神官長は、静かに目を伏せ、胸に手を置いた。


「……わかりました。私が導きます。ふたりとも、きっと道を見つけるでしょう」


そして、神カグヤは、最後の言葉を紡いだ。


「あなたに、もうひとつの役目を託します」


「……何なりと」


「忍たちと共に旅する医療神官が、やがてあなたの元に戻ってきます。

その時、彼が神殿で“医療の祈り”を行えるよう、場を整えてください。

規律に縛られすぎず、癒しと救いを与える“実践の場”を、

あなた自身が、用意してあげてください」


「……承知いたしました」


「その後。あなたは、いよいよ次の地へと向かうことになります。

忍がいる国へ。
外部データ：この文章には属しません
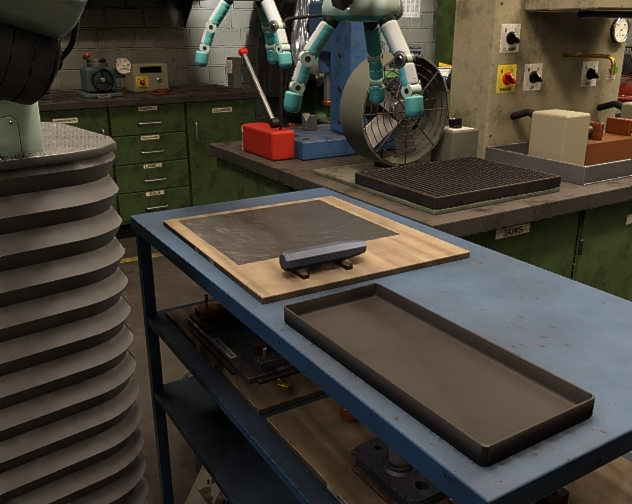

かつての師団が、再び集おうとしている、その土地へ。

あなたの知識と眼差しを、そこで生かす時が来るのです」


静寂。


まるで夢に満ちた世界に、一片の確かな鐘の音が鳴り響いたかのようだった。


神官長は、静かに、深く、頭を垂れた。


「私は、神の言葉を信じ、今世の務めを果たします。

その地に行ける時が来るのならば──喜んで、進みましょう」


カグヤは、何も言わずに、光の衣をひらりと揺らした。

そして優しく、掌を伸ばし、神官長の胸に触れた。


「目覚めた後にも、この言葉は残ります。

“信じる心”が、記憶よりも強く刻まれますから──」


その瞬間、雲が崩れ、光が散った。


風が吹き、現実の匂いが鼻をかすめたとき──

神官長は、焚火の傍らで目を覚ました。


その手には、まだ小さな温もりが、確かに残っていた。

この夜、ひとつの真実が神官長の胸に刻まれました。

忍という存在の本質、そして、魂が再び巡り合った理由。

神カグヤとの対話は、ただの夢ではなく、“新たな章”への扉であり、

若き神官たちがそれぞれの役目を担い、旅立つための灯火となりました。


今はまだ小さな焚火の光も、いつか誰かの夜道を照らす大きな炎となるでしょう。

次に火が灯るとき、その場にいるのは、どの魂でしょうか──。